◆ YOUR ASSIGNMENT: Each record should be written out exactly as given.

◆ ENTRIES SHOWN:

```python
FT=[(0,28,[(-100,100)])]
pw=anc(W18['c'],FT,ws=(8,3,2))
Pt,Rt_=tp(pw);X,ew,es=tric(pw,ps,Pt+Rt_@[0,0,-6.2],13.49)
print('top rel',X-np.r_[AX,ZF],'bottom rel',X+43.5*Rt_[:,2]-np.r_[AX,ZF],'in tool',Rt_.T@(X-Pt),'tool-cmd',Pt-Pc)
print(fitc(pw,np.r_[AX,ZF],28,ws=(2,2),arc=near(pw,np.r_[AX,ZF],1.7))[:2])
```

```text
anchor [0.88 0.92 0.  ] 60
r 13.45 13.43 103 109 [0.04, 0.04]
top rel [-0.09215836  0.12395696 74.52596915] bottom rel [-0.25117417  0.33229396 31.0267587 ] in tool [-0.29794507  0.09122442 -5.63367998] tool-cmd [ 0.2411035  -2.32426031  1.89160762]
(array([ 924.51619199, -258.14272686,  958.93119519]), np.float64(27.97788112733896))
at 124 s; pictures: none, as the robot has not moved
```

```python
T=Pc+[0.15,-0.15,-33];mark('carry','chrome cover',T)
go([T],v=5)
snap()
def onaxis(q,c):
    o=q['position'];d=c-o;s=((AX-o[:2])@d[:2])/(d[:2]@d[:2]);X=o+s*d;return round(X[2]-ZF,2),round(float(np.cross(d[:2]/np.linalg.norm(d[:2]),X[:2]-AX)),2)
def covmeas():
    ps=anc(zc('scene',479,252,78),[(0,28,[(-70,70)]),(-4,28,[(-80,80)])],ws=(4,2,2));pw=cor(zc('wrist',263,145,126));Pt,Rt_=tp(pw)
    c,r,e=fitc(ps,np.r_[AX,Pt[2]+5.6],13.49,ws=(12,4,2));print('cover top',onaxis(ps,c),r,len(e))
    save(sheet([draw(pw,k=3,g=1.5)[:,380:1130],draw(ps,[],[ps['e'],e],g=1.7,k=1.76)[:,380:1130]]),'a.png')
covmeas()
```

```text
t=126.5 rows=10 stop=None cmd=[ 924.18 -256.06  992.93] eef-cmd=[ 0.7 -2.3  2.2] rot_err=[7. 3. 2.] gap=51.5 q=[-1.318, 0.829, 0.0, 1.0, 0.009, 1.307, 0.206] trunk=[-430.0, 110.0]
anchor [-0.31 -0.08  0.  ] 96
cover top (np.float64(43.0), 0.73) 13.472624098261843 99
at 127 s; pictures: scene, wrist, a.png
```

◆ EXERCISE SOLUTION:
```python
FT=[(0,28,[(-100,100)])]
pw=anc(W18['c'],FT,ws=(8,3,2))
Pt,Rt_=tp(pw);X,ew,es=tric(pw,ps,Pt+Rt_@[0,0,-6.2],13.49)
print('top rel',X-np.r_[AX,ZF],'bottom rel',X+43.5*Rt_[:,2]-np.r_[AX,ZF],'in tool',Rt_.T@(X-Pt),'tool-cmd',Pt-Pc)
print(fitc(pw,np.r_[AX,ZF],28,ws=(2,2),arc=near(pw,np.r_[AX,ZF],1.7))[:2])
```

```text
anchor [0.88 0.92 0.  ] 60
r 13.45 13.43 103 109 [0.04, 0.04]
top rel [-0.09215836  0.12395696 74.52596915] bottom rel [-0.25117417  0.33229396 31.0267587 ] in tool [-0.29794507  0.09122442 -5.63367998] tool-cmd [ 0.2411035  -2.32426031  1.89160762]
(array([ 924.51619199, -258.14272686,  958.93119519]), np.float64(27.97788112733896))
at 124 s; pictures: none, as the robot has not moved
```

```python
T=Pc+[0.15,-0.15,-33];mark('carry','chrome cover',T)
go([T],v=5)
snap()
def onaxis(q,c):
    o=q['position'];d=c-o;s=((AX-o[:2])@d[:2])/(d[:2]@d[:2]);X=o+s*d;return round(X[2]-ZF,2),round(float(np.cross(d[:2]/np.linalg.norm(d[:2]),X[:2]-AX)),2)
def covmeas():
    ps=anc(zc('scene',479,252,78),[(0,28,[(-70,70)]),(-4,28,[(-80,80)])],ws=(4,2,2));pw=cor(zc('wrist',263,145,126));Pt,Rt_=tp(pw)
    c,r,e=fitc(ps,np.r_[AX,Pt[2]+5.6],13.49,ws=(12,4,2));print('cover top',onaxis(ps,c),r,len(e))
    save(sheet([draw(pw,k=3,g=1.5)[:,380:1130],draw(ps,[],[ps['e'],e],g=1.7,k=1.76)[:,380:1130]]),'a.png')
covmeas()
```

```text
t=126.5 rows=10 stop=None cmd=[ 924.18 -256.06  992.93] eef-cmd=[ 0.7 -2.3  2.2] rot_err=[7. 3. 2.] gap=51.5 q=[-1.318, 0.829, 0.0, 1.0, 0.009, 1.307, 0.206] trunk=[-430.0, 110.0]
anchor [-0.31 -0.08  0.  ] 96
cover top (np.float64(43.0), 0.73) 13.472624098261843 99
at 127 s; pictures: scene, wrist, a.png
```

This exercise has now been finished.